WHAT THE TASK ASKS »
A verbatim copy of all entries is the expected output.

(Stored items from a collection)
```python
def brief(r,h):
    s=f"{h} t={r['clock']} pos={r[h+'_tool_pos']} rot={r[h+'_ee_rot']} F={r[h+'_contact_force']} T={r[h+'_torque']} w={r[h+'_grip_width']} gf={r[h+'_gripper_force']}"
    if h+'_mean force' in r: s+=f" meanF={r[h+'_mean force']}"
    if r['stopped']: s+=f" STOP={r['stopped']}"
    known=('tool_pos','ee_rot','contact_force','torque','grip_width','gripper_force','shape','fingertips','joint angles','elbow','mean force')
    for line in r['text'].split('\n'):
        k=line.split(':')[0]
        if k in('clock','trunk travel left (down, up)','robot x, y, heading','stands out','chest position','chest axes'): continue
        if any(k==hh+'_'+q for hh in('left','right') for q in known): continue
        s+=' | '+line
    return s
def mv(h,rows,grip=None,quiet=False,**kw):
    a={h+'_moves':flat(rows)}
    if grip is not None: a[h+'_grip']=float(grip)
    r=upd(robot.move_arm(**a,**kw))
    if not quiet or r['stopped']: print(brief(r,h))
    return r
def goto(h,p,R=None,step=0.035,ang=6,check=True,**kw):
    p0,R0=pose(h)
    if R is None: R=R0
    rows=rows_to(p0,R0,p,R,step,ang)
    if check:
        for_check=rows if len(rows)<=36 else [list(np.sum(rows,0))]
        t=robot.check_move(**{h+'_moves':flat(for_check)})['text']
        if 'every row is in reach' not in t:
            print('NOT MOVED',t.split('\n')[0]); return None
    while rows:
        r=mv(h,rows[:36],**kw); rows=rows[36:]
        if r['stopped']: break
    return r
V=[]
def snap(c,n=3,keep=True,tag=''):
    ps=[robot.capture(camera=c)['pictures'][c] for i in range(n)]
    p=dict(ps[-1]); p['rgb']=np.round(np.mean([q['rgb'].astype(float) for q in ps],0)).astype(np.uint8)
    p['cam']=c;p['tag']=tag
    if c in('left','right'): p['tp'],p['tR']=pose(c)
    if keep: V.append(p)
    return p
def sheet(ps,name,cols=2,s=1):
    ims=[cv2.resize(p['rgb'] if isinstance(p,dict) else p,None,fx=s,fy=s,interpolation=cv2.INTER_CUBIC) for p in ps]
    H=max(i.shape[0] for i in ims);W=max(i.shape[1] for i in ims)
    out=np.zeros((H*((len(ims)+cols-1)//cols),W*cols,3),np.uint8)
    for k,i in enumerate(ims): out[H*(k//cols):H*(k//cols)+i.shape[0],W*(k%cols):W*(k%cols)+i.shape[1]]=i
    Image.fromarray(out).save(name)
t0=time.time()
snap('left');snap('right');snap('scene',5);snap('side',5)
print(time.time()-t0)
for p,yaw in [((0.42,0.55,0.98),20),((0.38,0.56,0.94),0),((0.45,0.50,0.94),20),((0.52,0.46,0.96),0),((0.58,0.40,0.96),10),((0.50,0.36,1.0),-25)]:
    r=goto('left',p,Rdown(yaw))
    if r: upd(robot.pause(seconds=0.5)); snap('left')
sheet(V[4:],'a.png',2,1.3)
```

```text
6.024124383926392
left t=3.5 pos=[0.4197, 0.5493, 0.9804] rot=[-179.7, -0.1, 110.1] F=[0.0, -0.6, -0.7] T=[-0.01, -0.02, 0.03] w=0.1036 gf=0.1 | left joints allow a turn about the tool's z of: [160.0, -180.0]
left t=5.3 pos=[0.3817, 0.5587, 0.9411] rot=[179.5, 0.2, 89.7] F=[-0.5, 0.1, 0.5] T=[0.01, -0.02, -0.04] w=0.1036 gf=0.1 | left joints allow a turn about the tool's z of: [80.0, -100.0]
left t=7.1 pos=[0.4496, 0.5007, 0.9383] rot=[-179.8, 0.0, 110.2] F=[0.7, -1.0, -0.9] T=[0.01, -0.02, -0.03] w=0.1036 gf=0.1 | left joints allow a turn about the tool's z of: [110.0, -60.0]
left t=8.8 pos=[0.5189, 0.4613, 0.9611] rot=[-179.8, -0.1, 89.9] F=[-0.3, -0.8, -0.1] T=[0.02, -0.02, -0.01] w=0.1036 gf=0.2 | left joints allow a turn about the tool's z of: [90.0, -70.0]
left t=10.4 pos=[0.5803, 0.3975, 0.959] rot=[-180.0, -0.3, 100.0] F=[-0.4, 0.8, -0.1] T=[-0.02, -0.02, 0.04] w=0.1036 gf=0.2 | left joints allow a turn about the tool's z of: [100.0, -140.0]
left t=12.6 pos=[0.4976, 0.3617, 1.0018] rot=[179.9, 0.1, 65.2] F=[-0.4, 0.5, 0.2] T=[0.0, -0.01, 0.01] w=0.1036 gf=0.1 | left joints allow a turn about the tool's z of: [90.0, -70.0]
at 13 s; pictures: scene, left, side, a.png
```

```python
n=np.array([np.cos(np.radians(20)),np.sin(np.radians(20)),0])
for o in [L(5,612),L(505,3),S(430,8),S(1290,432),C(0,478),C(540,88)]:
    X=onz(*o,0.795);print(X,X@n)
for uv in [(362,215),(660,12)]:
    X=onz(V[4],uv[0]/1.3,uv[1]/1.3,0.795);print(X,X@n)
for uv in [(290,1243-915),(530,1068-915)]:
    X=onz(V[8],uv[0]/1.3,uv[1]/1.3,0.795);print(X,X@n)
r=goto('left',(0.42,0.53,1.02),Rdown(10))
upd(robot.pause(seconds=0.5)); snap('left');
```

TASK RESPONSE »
```python
def brief(r,h):
    s=f"{h} t={r['clock']} pos={r[h+'_tool_pos']} rot={r[h+'_ee_rot']} F={r[h+'_contact_force']} T={r[h+'_torque']} w={r[h+'_grip_width']} gf={r[h+'_gripper_force']}"
    if h+'_mean force' in r: s+=f" meanF={r[h+'_mean force']}"
    if r['stopped']: s+=f" STOP={r['stopped']}"
    known=('tool_pos','ee_rot','contact_force','torque','grip_width','gripper_force','shape','fingertips','joint angles','elbow','mean force')
    for line in r['text'].split('\n'):
        k=line.split(':')[0]
        if k in('clock','trunk travel left (down, up)','robot x, y, heading','stands out','chest position','chest axes'): continue
        if any(k==hh+'_'+q for hh in('left','right') for q in known): continue
        s+=' | '+line
    return s
def mv(h,rows,grip=None,quiet=False,**kw):
    a={h+'_moves':flat(rows)}
    if grip is not None: a[h+'_grip']=float(grip)
    r=upd(robot.move_arm(**a,**kw))
    if not quiet or r['stopped']: print(brief(r,h))
    return r
def goto(h,p,R=None,step=0.035,ang=6,check=True,**kw):
    p0,R0=pose(h)
    if R is None: R=R0
    rows=rows_to(p0,R0,p,R,step,ang)
    if check:
        for_check=rows if len(rows)<=36 else [list(np.sum(rows,0))]
        t=robot.check_move(**{h+'_moves':flat(for_check)})['text']
        if 'every row is in reach' not in t:
            print('NOT MOVED',t.split('\n')[0]); return None
    while rows:
        r=mv(h,rows[:36],**kw); rows=rows[36:]
        if r['stopped']: break
    return r
V=[]
def snap(c,n=3,keep=True,tag=''):
    ps=[robot.capture(camera=c)['pictures'][c] for i in range(n)]
    p=dict(ps[-1]); p['rgb']=np.round(np.mean([q['rgb'].astype(float) for q in ps],0)).astype(np.uint8)
    p['cam']=c;p['tag']=tag
    if c in('left','right'): p['tp'],p['tR']=pose(c)
    if keep: V.append(p)
    return p
def sheet(ps,name,cols=2,s=1):
    ims=[cv2.resize(p['rgb'] if isinstance(p,dict) else p,None,fx=s,fy=s,interpolation=cv2.INTER_CUBIC) for p in ps]
    H=max(i.shape[0] for i in ims);W=max(i.shape[1] for i in ims)
    out=np.zeros((H*((len(ims)+cols-1)//cols),W*cols,3),np.uint8)
    for k,i in enumerate(ims): out[H*(k//cols):H*(k//cols)+i.shape[0],W*(k%cols):W*(k%cols)+i.shape[1]]=i
    Image.fromarray(out).save(name)
t0=time.time()
snap('left');snap('right');snap('scene',5);snap('side',5)
print(time.time()-t0)
for p,yaw in [((0.42,0.55,0.98),20),((0.38,0.56,0.94),0),((0.45,0.50,0.94),20),((0.52,0.46,0.96),0),((0.58,0.40,0.96),10),((0.50,0.36,1.0),-25)]:
    r=goto('left',p,Rdown(yaw))
    if r: upd(robot.pause(seconds=0.5)); snap('left')
sheet(V[4:],'a.png',2,1.3)
```

```text
6.024124383926392
left t=3.5 pos=[0.4197, 0.5493, 0.9804] rot=[-179.7, -0.1, 110.1] F=[0.0, -0.6, -0.7] T=[-0.01, -0.02, 0.03] w=0.1036 gf=0.1 | left joints allow a turn about the tool's z of: [160.0, -180.0]
left t=5.3 pos=[0.3817, 0.5587, 0.9411] rot=[179.5, 0.2, 89.7] F=[-0.5, 0.1, 0.5] T=[0.01, -0.02, -0.04] w=0.1036 gf=0.1 | left joints allow a turn about the tool's z of: [80.0, -100.0]
left t=7.1 pos=[0.4496, 0.5007, 0.9383] rot=[-179.8, 0.0, 110.2] F=[0.7, -1.0, -0.9] T=[0.01, -0.02, -0.03] w=0.1036 gf=0.1 | left joints allow a turn about the tool's z of: [110.0, -60.0]
left t=8.8 pos=[0.5189, 0.4613, 0.9611] rot=[-179.8, -0.1, 89.9] F=[-0.3, -0.8, -0.1] T=[0.02, -0.02, -0.01] w=0.1036 gf=0.2 | left joints allow a turn about the tool's z of: [90.0, -70.0]
left t=10.4 pos=[0.5803, 0.3975, 0.959] rot=[-180.0, -0.3, 100.0] F=[-0.4, 0.8, -0.1] T=[-0.02, -0.02, 0.04] w=0.1036 gf=0.2 | left joints allow a turn about the tool's z of: [100.0, -140.0]
left t=12.6 pos=[0.4976, 0.3617, 1.0018] rot=[179.9, 0.1, 65.2] F=[-0.4, 0.5, 0.2] T=[0.0, -0.01, 0.01] w=0.1036 gf=0.1 | left joints allow a turn about the tool's z of: [90.0, -70.0]
at 13 s; pictures: scene, left, side, a.png
```

```python
n=np.array([np.cos(np.radians(20)),np.sin(np.radians(20)),0])
for o in [L(5,612),L(505,3),S(430,8),S(1290,432),C(0,478),C(540,88)]:
    X=onz(*o,0.795);print(X,X@n)
for uv in [(362,215),(660,12)]:
    X=onz(V[4],uv[0]/1.3,uv[1]/1.3,0.795);print(X,X@n)
for uv in [(290,1243-915),(530,1068-915)]:
    X=onz(V[8],uv[0]/1.3,uv[1]/1.3,0.795);print(X,X@n)
r=goto('left',(0.42,0.53,1.02),Rdown(10))
upd(robot.pause(seconds=0.5)); snap('left');
```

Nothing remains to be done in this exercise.